Assessing the impact of mining through remote sensing: A technical perspective

We all understand that mining has an adverse impact on the environment, which is why it needs to be objectively and continuously monitored. To this effect, keeping an eye on the dynamics of land use and cover is necessary. Spaceborne observations have made it simpler to detect any changes the landscape may have undergone over time.

This blog post presents a remote sensing-based approach to assess the spatiotemporal impact of mining activities on land use/land cover (LULC). The methodology leverages the time series of satellite imagery for LULC mapping across various timestamps, enabling change detection analysis over multiple decades. It involves the following:

Random Forest classification for LULC mapping

A supervised machine learning algorithm, Random Forest classification, can be employed to classify the satellite imagery. This approach involves training the algorithm on labeled data sets encompassing diverse LULC classes such as settlements, water bodies, active mining areas, vegetation cover, and bare land. The trained model can then be used to classify unknown pixels within the imagery, generating detailed LULC maps for each chosen timeframe.

Change Detection Analysis for Impact Assessment

By performing a comparative analysis of LULC maps generated from different time periods, we can identify and quantify land cover alterations attributable to mining activities. This analysis can reveal the spatial extent of changes, including the expansion of mining areas, degradation of vegetation cover, and conversion of other land cover types.

Quantifying Land Degradation

Change detection maps focusing specifically on vegetation and mining areas are crucial for assessing land degradation. We can determine the degree to which mining operations have negatively impacted land health by examining the decline in Normalized Difference Vegetation Index (NDVI) values within or close to active mining zones.

Cudjoe et al. (2024)

Advantages of the Remote Sensing Approach

  • Extensive Spatial Coverage: Satellite imagery offers a synoptic view, enabling the analysis of vast geographical areas encompassing the entire mining landscape and its surrounding regions.
  • Cost-Effective Data Acquisition: Compared to traditional field-based surveys, remote sensing data acquisition proves significantly more cost-effective, particularly for large-scale and diachronic (spanning time) analyses.
  • Temporal Monitoring Capabilities: Regularly acquired satellite imagery facilitates the monitoring of LULC changes in near real-time, allowing for timely assessments and potential interventions.

Conclusion

The remote sensing-based methodology provides a robust and efficient approach for assessing the environmental impact of mining activities.

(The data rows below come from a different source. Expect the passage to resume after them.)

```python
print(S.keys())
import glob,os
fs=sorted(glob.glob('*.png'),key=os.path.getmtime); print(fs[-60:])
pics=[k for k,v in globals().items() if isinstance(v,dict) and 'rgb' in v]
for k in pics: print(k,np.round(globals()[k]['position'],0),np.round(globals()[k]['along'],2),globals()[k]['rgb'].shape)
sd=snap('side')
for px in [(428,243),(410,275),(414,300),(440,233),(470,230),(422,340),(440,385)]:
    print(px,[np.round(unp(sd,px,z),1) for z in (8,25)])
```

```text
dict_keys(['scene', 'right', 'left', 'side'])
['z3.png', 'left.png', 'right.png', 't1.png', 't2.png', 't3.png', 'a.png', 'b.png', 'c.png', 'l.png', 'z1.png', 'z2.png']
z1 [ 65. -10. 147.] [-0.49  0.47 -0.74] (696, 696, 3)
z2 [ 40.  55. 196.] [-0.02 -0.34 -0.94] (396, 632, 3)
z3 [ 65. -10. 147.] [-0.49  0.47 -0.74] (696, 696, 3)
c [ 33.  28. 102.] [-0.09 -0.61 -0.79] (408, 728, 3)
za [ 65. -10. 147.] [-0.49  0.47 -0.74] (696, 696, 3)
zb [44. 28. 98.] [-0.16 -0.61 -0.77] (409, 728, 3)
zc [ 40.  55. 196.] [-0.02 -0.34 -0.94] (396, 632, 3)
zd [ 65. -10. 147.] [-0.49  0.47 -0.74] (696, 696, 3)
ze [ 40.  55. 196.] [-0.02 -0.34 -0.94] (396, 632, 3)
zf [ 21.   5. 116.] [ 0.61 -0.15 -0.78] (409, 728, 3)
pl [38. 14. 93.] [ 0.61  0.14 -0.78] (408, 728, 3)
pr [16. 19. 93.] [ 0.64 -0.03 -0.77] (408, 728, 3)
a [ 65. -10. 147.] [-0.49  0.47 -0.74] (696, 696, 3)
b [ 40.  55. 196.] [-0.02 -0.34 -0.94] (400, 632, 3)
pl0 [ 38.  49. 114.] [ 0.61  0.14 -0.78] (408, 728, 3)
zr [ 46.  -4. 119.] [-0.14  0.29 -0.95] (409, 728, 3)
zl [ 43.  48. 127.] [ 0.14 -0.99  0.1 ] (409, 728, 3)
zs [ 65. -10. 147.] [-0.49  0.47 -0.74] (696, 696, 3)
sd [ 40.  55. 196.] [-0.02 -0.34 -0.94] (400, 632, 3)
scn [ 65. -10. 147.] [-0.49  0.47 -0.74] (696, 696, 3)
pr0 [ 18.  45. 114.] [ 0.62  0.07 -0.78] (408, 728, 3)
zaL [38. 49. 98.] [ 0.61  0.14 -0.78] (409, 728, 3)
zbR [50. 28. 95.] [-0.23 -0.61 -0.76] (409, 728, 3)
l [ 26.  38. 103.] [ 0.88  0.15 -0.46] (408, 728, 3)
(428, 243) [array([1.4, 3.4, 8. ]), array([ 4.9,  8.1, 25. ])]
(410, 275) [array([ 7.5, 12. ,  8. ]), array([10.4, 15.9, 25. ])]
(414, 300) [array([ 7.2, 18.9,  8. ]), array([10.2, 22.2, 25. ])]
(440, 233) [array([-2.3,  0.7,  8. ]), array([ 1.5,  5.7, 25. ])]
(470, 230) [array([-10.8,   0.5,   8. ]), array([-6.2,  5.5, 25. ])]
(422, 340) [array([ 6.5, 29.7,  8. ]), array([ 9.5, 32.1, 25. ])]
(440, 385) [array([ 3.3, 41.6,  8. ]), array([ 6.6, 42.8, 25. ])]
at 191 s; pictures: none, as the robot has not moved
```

The data obtained complements traditional field observations and environmental monitoring to offer a comprehensive understanding of mining’s footprint on the landscape.

References

Cudjoe, M.N.M., Kwarteng, E.V.S., Anning, E., Bodunrin, I.R. and Andam-Akorful, S.A., 2024. Application of Remote Sensing and Geographic Information System Technologies to Assess the Impact of Mining: A Case Study at Emalahleni. Applied Sciences14(5), p.1739.

Hong, F., He, G., Wang, G., Zhang, Z. and Peng, Y., 2023. Monitoring of Land Cover and Vegetation Changes in Juhugeng Coal Mining Area Based on Multi-Source Remote Sensing Data. Remote Sensing15(13), p.3439.